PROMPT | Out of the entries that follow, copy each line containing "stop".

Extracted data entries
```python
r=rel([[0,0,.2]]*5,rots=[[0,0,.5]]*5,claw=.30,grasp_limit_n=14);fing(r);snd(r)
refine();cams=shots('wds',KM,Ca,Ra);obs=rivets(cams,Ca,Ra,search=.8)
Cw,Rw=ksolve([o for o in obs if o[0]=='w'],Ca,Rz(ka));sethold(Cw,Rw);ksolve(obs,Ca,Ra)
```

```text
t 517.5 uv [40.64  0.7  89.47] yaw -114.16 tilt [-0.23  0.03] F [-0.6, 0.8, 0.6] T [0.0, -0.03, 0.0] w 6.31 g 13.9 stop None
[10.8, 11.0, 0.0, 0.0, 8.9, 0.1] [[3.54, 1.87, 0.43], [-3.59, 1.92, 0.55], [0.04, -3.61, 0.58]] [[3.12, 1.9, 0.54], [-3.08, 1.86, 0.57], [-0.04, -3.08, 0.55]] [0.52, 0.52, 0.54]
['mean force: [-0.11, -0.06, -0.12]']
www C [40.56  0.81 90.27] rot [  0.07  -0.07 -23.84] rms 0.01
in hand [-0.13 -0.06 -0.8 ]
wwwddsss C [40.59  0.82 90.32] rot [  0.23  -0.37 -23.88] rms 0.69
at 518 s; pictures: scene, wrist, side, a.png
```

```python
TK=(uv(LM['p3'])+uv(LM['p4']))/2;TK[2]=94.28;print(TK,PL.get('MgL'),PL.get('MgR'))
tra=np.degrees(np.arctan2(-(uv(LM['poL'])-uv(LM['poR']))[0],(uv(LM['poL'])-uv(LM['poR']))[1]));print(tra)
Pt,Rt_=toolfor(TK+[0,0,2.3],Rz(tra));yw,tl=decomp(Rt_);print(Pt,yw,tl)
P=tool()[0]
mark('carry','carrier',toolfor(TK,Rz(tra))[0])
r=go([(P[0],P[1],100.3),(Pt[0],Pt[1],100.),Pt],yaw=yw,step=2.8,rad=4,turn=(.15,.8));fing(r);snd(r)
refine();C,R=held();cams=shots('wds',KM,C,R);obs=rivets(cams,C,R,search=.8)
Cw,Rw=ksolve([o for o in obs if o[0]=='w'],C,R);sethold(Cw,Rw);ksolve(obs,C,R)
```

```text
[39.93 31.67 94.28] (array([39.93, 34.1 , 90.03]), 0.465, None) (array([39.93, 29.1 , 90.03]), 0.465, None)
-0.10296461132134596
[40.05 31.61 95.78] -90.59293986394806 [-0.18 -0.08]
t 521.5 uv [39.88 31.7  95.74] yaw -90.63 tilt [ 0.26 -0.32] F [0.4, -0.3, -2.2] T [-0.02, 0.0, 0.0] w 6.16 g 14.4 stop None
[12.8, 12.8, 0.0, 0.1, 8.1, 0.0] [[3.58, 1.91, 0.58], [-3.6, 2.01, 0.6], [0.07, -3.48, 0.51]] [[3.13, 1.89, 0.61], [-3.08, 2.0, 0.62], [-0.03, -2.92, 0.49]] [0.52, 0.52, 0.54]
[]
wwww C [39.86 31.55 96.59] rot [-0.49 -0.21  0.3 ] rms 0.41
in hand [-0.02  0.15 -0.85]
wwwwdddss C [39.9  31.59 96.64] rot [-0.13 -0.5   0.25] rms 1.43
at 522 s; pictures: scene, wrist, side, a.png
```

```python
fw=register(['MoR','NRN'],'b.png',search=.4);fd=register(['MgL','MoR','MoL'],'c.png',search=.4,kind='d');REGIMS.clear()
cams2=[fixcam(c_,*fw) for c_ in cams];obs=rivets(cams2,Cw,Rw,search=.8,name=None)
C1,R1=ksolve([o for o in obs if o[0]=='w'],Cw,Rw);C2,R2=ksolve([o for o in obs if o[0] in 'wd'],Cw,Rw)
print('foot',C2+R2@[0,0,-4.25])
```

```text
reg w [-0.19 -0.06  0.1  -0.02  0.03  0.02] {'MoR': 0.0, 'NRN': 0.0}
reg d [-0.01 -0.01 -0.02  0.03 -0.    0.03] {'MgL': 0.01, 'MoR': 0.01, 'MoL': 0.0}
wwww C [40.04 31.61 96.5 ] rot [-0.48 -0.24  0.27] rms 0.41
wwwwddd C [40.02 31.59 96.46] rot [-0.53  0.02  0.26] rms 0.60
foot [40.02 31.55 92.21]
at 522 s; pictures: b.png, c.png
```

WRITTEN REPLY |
t 517.5 uv [40.64  0.7  89.47] yaw -114.16 tilt [-0.23  0.03] F [-0.6, 0.8, 0.6] T [0.0, -0.03, 0.0] w 6.31 g 13.9 stop None
t 521.5 uv [39.88 31.7  95.74] yaw -90.63 tilt [ 0.26 -0.32] F [0.4, -0.3, -2.2] T [-0.02, 0.0, 0.0] w 6.16 g 14.4 stop None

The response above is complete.